El
crepúsculo dorado perfilaba las parsimoniosas aguas del mar Mediterráneo con un
brillante color áureo, centelleando como miles de luciérnagas que, posadas en
la superficie, se dejaban mecer dulcemente por una ligera y cálida brisa que
ascendía desde el sur. La luz anaranjada del Sol se iba marchitando mientras la
gran esfera estelar besaba la línea del horizonte, para lenta y pausadamente
cubrirse con el manto de las aguas marinas sobre las que penosamente, se
deslizaba el lento y amazacotado velero. La luna llena, ya asentada en su trono
del cielo, contemplaba la solitaria figura de la joven que se erguía sobre la
cubierta. Ignoraba la bella imagen del ocaso que se exhibía a su derecha.
Apoyada sobre la barandilla de estribor, oteaba absorta la línea que dividía el
cielo y el mar, allá donde deberían hallarse las costas de Alejandría.
Vestida
con ricas y engalanadas telas de tonos turquesa y lapislázuli, las lágrimas
manaban de sus definidos ojos azulados, perlando su bello y blanquecino rostro
semioculto por un velo cuya trasparencia permitía distinguir el contorno de sus
carnosos labios. Pero su cara de tristeza no lograba encubrir su sobrenatural
belleza. Anaelle estaba en la flor de una adolescencia dulce y a la vez
trágica. Siempre supo que su destino le reservaba un camino difícil no exento
de dolor y sufrimiento. Pero no fue consciente de la profundidad de esa
aflicción hasta que arrancaron a Roger de su lado. Desde entonces, un leve pero
agudo dolor en su pecho se manifestaba en cada latido de su corazón.
Desde que partiste,
navego en un océano de lágrimas.
Desde que desapareciste,
una grieta se ha abierto en mi alma.
Fue como
si le clavaran una daga entre sus menudos pechos.
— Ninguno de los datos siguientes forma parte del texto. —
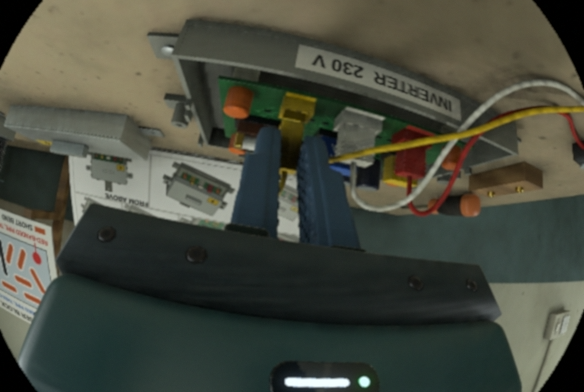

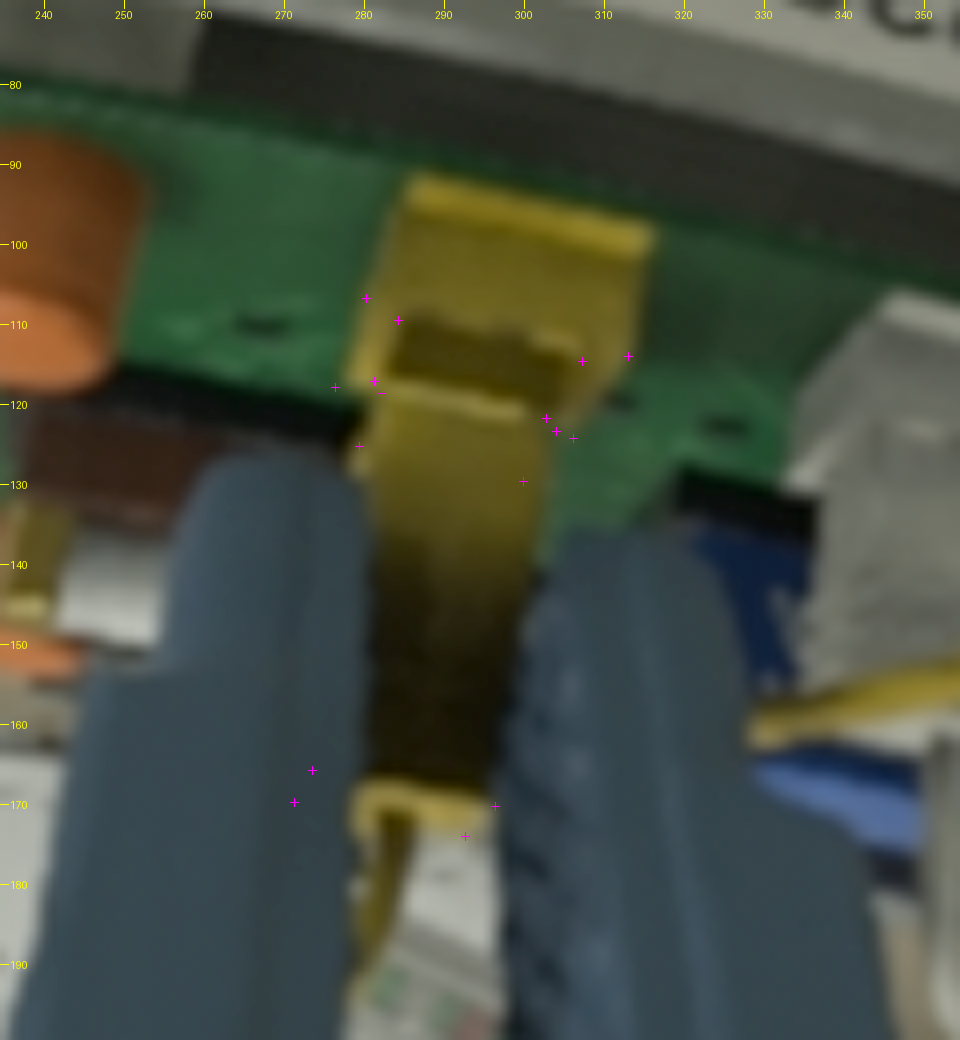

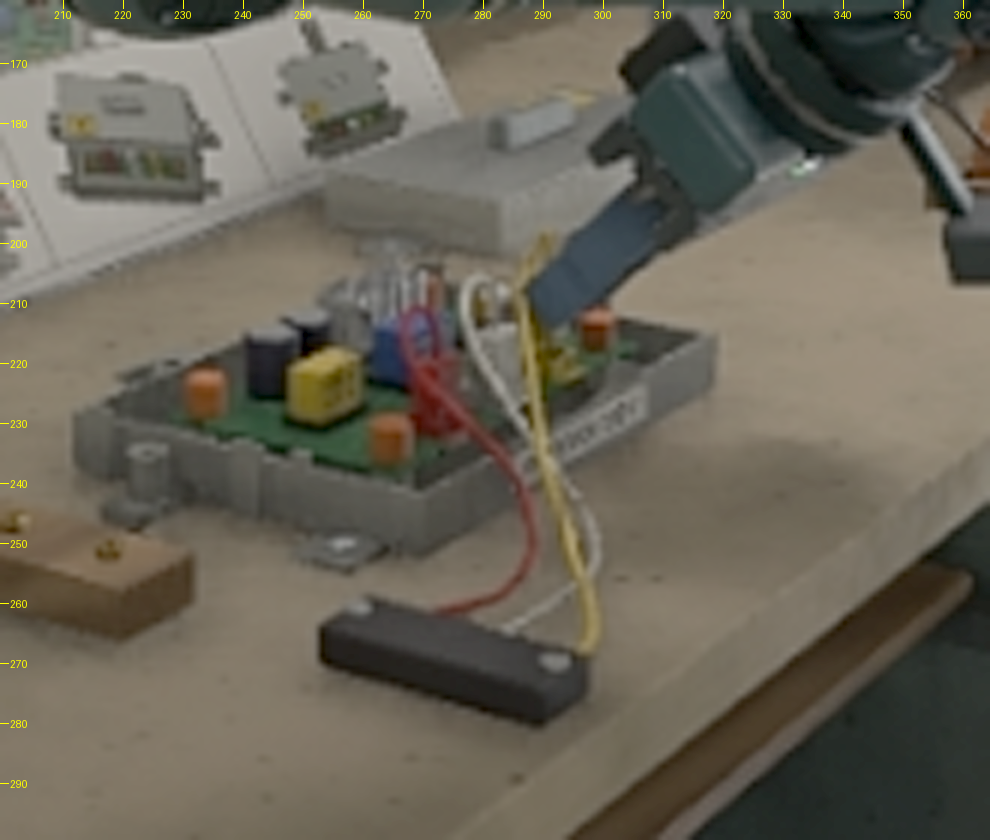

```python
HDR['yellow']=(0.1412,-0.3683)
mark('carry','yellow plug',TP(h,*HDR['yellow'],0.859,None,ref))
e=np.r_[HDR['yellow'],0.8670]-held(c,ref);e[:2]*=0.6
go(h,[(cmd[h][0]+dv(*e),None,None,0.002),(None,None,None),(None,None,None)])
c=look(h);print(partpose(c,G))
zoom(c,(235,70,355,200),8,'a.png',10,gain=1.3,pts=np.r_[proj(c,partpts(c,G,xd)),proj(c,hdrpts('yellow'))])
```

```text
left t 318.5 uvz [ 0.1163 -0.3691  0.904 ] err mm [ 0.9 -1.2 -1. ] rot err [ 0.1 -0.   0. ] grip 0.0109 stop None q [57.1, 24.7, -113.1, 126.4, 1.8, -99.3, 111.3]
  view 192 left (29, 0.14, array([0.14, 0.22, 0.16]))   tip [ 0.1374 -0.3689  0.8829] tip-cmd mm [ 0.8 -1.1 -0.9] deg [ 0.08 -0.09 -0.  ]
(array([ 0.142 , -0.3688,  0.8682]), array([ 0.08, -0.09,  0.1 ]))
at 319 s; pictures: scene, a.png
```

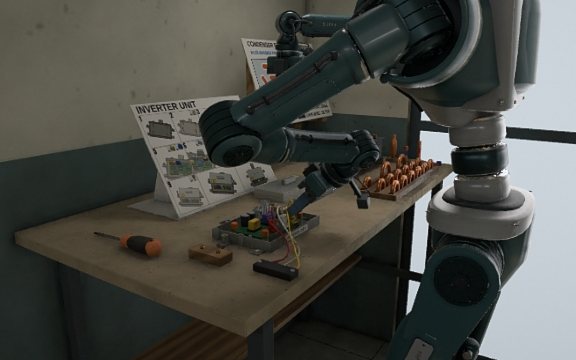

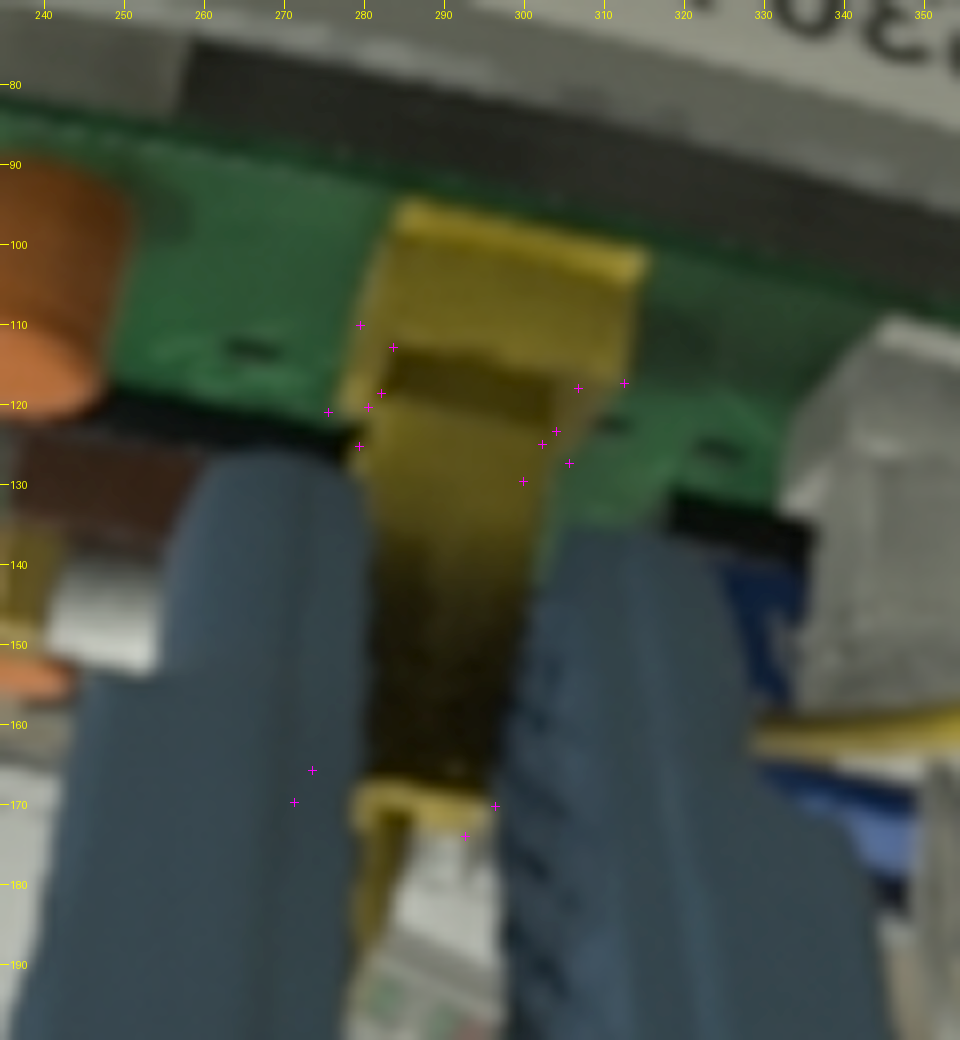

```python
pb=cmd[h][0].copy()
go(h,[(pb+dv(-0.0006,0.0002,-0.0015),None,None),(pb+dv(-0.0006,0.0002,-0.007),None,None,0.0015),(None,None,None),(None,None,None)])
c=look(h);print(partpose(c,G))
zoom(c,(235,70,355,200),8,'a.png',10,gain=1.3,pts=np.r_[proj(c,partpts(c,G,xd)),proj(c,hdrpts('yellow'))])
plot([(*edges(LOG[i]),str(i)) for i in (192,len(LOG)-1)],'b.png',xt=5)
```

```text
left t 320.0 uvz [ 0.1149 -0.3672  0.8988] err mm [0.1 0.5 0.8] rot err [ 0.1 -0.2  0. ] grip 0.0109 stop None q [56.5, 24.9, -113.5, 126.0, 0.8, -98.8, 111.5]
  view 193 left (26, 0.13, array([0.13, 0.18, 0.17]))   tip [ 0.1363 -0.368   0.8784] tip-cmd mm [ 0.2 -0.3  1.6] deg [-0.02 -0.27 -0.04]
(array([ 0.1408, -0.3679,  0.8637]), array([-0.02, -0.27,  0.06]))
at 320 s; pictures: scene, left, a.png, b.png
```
Un dolor que le hizo
doblegarse al mismo tiempo que le sobrevenían extrañas visiones de muerte,
dolor y sufrimiento. Al alzar la mirada, el horizonte se había pintado con el
color rojo oscuro de la sangre derramada.
En su
garganta se iba formando un nudo de angustia, mientras que sentía como en su
alma empezaba a crecer un doloroso vacío. Un extraño y fétido aroma de
misteriosa procedencia le causó un mareo que le obligó a aferrarse con fuerza a
la barandilla para no caer desplomada. Cerró los ojos tratando de recuperar su
equilibrio pero sintió como si su cuerpo se precipitara a un oscuro pozo de
soledad.
Entonces
en su mente, se manifestó la imagen de su amado Roger. Sonriente, le tendía la
mano para tomar la suya y besarla dulcemente. En su infinita mirada azulada se
expresaba la amarga imagen de la despedida. Su voz resonó con eco reverberado
en su interior. Su espíritu luminoso se fue poco a poco difuminando para
fusionarse con un estrellado y luminoso cielo.
Anaelle
volvió en sí. Se encontró sola, en profundo y completo silencio. Observaba como
la brisa mecía suavemente sus vaporosas telas. Rompió a llorar ruidosa y
amargamente cayendo de rodillas sobre la madera húmeda de la cubierta. Al cabo
de unos instantes, levantó la mirada. La noche había teñido el cielo con un
luminoso manto de estrellas entre las cuales, una relucía especialmente sobre
las demás con un extraño tono azulado. Poco a poco se incorporó sin dejar de
mirarla. La luz que irradiaba la hechizó misteriosamente sintiendo como de
forma sobrenatural llegaba hasta los mas oscuros rincones de su alma. Entonces
volvió a sentir su presencia. Emocionada, se llevó ambas manos al pecho. Le
olía. Le sentía...
Ahora serás la estrella azul
que en las noche guiará mi alma.
Tu luz iluminará mi esperanza
y apaciguará la pena que mi espíritu siente.
Y en mis sueños,
estaremos juntos...
para siempre.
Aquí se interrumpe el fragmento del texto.